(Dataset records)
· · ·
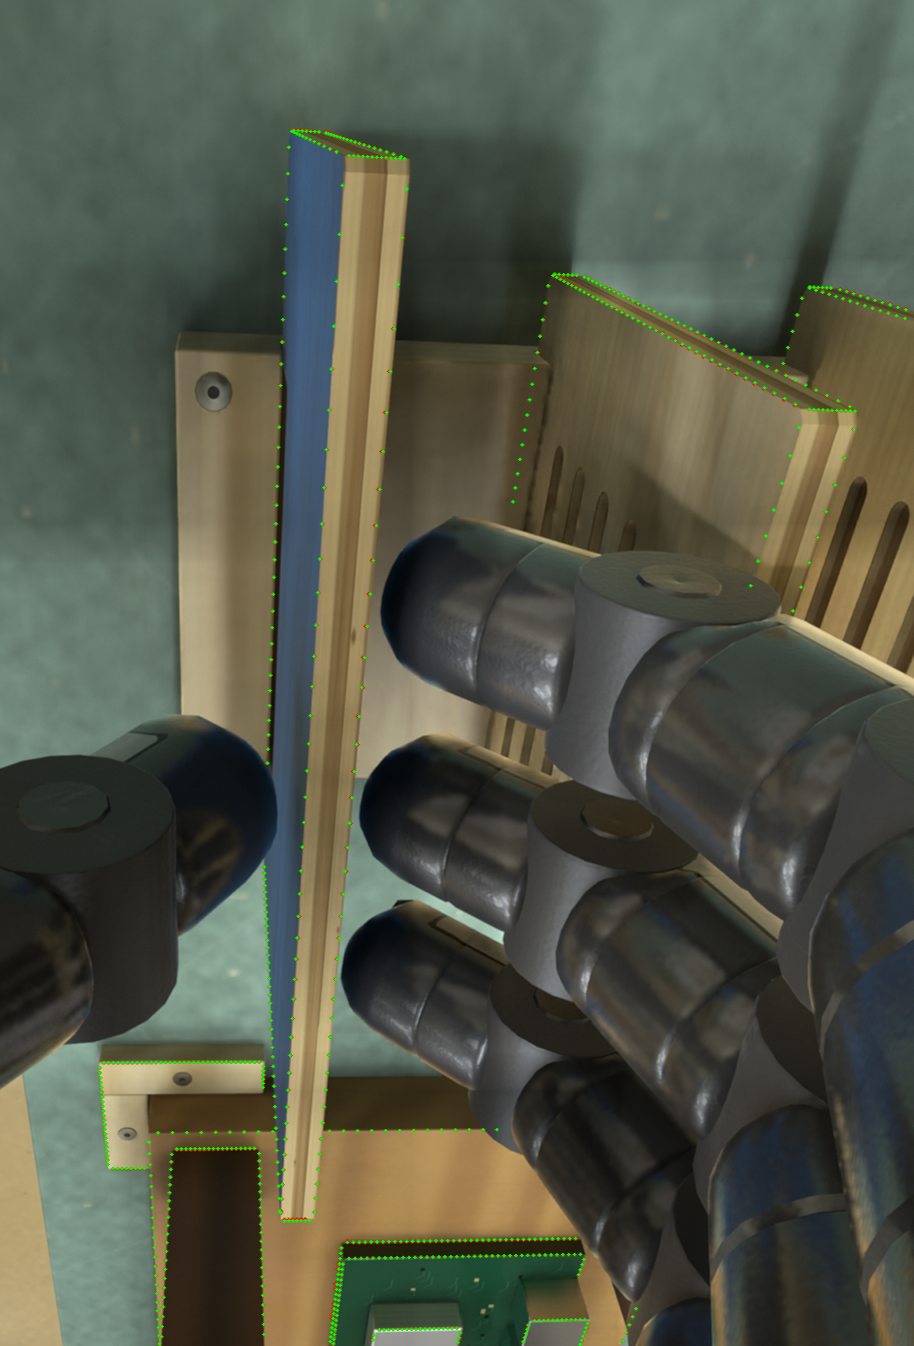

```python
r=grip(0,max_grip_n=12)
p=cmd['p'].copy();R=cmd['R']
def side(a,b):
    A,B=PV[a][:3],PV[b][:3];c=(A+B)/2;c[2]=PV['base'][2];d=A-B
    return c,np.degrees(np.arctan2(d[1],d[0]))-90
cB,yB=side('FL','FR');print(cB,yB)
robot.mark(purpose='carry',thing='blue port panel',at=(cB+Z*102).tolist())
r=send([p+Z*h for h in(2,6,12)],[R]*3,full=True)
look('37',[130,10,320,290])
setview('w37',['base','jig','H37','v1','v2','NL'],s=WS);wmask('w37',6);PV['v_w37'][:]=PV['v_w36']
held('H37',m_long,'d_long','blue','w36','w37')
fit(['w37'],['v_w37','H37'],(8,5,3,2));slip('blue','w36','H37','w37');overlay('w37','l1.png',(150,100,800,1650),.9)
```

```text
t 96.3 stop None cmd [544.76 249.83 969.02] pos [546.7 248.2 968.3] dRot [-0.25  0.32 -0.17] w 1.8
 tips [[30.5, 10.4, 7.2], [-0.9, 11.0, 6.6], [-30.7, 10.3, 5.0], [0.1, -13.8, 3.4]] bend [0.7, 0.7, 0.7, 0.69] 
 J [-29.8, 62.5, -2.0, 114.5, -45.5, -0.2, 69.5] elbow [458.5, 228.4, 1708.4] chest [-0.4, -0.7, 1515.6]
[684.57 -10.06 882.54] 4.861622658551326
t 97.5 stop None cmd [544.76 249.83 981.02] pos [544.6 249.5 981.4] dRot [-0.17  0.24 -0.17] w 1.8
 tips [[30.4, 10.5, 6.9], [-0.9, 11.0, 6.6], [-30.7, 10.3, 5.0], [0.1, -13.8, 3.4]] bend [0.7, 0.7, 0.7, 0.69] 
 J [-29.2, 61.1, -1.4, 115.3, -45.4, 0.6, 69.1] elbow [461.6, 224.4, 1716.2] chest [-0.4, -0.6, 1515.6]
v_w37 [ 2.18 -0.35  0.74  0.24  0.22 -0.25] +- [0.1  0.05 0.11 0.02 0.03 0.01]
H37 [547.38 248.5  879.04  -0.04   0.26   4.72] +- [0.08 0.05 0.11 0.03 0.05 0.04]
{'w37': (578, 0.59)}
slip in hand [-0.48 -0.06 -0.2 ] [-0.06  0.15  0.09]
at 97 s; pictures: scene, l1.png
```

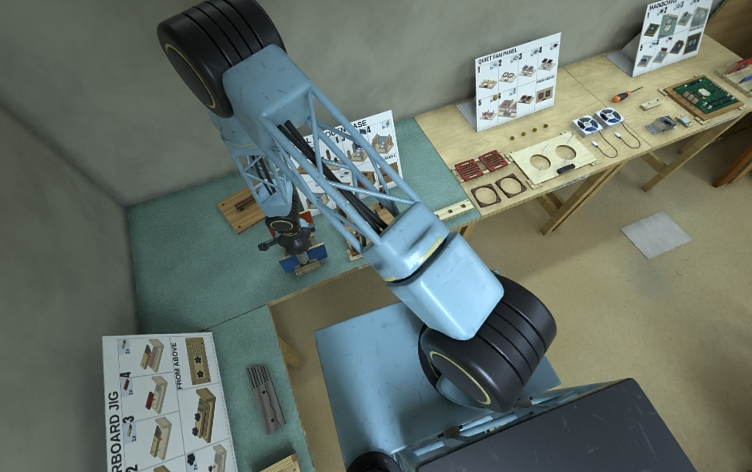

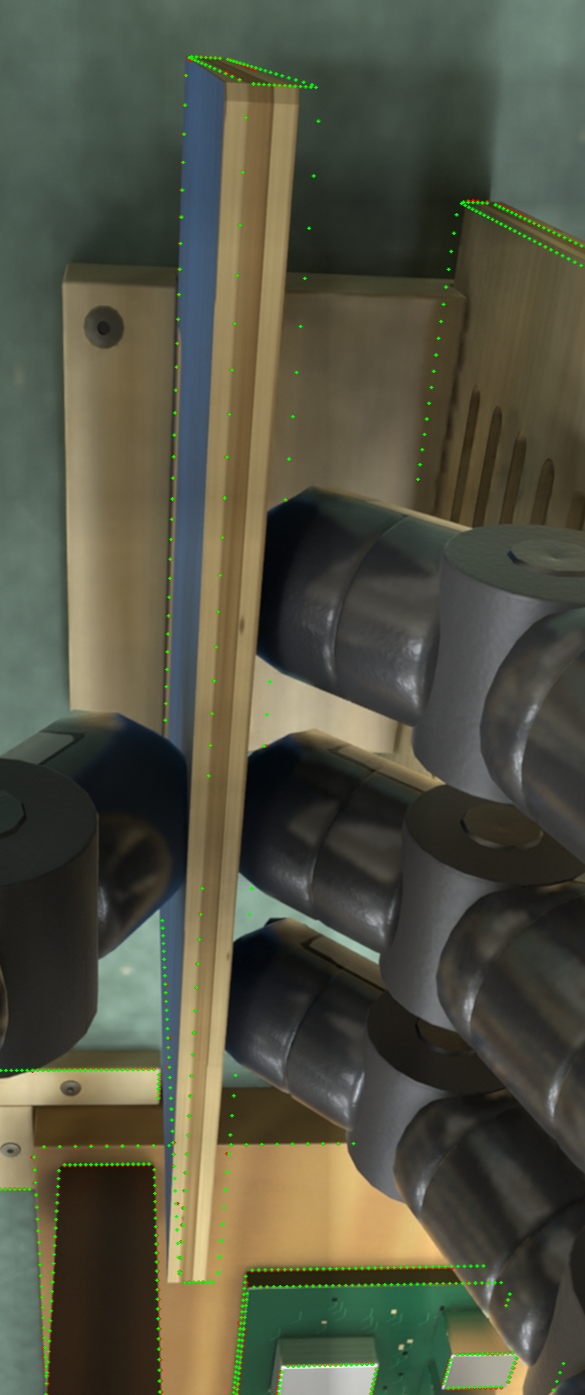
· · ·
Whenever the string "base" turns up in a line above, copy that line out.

    A,B=PV[a][:3],PV[b][:3];c=(A+B)/2;c[2]=PV['base'][2];d=A-B
setview('w37',['base','jig','H37','v1','v2','NL'],s=WS);wmask('w37',6);PV['v_w37'][:]=PV['v_w36']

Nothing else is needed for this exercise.